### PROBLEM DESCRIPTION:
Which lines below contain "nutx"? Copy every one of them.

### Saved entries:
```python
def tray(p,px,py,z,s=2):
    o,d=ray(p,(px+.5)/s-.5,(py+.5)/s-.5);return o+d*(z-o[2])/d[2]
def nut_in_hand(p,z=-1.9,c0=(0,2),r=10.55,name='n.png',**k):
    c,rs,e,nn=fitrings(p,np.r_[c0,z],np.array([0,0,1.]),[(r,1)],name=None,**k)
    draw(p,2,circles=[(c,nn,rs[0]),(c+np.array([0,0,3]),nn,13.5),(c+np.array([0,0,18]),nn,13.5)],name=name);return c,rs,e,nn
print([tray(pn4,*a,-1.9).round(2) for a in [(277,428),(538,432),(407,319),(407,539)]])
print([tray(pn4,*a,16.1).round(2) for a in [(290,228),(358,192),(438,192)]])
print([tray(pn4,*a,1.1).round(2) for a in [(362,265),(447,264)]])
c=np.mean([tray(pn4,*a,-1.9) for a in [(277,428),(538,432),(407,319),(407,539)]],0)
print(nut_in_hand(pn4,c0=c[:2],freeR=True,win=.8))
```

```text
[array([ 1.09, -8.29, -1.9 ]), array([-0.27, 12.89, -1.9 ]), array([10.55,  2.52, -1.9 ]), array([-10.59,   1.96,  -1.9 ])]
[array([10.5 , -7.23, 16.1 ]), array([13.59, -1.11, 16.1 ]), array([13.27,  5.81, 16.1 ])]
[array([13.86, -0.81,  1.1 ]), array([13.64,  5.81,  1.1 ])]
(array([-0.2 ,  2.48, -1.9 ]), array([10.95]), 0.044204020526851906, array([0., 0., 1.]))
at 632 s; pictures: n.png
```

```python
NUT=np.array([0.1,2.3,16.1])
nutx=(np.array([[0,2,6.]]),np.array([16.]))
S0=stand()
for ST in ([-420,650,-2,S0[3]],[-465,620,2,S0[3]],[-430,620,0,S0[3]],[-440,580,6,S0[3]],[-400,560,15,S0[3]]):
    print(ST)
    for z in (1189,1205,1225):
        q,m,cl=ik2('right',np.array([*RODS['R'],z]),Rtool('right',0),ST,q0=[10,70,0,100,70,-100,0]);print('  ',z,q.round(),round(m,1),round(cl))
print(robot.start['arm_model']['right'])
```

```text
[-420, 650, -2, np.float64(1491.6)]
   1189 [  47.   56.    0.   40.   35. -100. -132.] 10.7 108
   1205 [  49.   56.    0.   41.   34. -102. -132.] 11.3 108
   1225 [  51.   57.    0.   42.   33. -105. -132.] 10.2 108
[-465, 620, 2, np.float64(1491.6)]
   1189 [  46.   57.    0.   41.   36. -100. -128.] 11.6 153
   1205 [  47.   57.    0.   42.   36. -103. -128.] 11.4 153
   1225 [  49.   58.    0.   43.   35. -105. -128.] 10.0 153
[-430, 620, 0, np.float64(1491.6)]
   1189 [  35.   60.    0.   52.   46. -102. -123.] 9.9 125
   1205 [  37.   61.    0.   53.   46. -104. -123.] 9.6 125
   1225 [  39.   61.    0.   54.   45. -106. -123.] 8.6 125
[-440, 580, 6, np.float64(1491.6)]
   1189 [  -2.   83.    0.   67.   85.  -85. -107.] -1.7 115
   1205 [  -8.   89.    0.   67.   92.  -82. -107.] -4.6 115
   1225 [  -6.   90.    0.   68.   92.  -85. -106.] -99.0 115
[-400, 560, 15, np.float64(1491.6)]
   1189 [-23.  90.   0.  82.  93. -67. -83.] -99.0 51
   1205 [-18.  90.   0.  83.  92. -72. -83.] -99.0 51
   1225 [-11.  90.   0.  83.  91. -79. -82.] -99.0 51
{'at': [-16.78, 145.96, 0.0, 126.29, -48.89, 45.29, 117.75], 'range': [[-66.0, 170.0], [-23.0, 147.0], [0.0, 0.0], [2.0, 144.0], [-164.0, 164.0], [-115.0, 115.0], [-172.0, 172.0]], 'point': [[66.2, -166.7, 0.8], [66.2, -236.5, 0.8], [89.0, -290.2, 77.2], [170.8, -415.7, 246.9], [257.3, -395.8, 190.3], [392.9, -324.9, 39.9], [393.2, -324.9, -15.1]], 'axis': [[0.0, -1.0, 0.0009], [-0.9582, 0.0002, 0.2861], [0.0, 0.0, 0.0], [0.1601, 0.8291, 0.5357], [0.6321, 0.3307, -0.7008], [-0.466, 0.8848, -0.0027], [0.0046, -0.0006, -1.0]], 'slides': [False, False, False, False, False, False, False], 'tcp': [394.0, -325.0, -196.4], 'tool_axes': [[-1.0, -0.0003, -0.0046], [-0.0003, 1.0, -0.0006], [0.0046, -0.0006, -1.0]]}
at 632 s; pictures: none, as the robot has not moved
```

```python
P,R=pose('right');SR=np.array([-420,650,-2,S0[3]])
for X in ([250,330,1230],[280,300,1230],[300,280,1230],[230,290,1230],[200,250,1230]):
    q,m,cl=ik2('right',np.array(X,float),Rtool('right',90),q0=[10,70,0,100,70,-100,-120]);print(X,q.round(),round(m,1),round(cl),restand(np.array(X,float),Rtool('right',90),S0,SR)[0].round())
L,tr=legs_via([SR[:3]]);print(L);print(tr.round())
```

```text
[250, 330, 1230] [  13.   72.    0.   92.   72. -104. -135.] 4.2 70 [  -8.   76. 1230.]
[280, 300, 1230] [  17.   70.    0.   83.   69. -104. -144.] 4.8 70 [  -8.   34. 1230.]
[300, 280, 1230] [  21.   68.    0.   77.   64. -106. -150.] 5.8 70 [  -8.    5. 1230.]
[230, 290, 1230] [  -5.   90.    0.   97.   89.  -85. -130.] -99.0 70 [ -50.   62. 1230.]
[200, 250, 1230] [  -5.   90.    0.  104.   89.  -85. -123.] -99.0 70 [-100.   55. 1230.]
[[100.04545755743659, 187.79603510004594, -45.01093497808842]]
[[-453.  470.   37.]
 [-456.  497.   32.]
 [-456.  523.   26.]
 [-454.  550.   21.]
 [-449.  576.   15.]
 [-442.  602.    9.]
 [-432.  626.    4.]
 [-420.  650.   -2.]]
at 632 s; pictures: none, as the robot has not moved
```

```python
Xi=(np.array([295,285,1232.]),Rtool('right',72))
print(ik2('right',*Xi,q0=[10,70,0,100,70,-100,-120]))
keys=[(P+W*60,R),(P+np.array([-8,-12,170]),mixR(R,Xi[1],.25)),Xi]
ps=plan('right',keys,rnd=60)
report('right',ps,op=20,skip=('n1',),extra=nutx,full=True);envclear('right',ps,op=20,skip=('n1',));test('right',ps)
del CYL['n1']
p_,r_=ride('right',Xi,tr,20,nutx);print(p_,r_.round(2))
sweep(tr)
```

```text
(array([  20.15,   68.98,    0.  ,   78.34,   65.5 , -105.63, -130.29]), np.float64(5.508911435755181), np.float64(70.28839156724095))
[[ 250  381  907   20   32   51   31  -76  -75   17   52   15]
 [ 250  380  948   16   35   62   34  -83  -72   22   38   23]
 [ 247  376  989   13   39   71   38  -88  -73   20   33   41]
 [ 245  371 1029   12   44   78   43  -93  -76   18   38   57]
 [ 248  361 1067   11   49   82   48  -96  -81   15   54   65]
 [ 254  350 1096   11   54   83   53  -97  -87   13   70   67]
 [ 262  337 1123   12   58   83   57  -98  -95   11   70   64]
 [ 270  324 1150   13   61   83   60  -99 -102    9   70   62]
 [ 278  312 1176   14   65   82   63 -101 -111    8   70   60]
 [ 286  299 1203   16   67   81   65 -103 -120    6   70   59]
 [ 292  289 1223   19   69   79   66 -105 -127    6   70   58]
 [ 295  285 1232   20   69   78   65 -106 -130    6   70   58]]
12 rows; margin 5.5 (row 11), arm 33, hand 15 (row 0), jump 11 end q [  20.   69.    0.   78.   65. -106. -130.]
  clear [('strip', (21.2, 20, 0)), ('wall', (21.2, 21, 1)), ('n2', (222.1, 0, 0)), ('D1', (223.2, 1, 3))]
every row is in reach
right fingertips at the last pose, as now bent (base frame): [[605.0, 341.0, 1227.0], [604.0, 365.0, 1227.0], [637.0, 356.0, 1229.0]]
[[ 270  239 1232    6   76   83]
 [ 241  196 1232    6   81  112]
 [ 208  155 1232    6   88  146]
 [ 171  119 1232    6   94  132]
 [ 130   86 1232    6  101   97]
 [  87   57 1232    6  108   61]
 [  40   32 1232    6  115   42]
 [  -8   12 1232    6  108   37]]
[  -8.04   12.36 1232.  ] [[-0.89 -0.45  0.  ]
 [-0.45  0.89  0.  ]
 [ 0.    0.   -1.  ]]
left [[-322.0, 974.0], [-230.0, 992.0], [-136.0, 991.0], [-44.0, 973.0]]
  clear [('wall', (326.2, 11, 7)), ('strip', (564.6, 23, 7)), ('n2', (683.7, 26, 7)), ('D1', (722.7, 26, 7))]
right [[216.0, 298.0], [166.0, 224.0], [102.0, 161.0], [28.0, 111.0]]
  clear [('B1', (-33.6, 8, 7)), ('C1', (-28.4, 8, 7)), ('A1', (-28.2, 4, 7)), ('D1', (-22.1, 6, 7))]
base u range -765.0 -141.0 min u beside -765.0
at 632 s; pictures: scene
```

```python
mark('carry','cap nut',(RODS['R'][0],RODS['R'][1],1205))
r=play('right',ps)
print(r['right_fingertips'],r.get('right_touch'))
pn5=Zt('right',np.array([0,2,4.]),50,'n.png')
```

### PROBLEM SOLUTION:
nutx=(np.array([[0,2,6.]]),np.array([16.]))
report('right',ps,op=20,skip=('n1',),extra=nutx,full=True);envclear('right',ps,op=20,skip=('n1',));test('right',ps)
p_,r_=ride('right',Xi,tr,20,nutx);print(p_,r_.round(2))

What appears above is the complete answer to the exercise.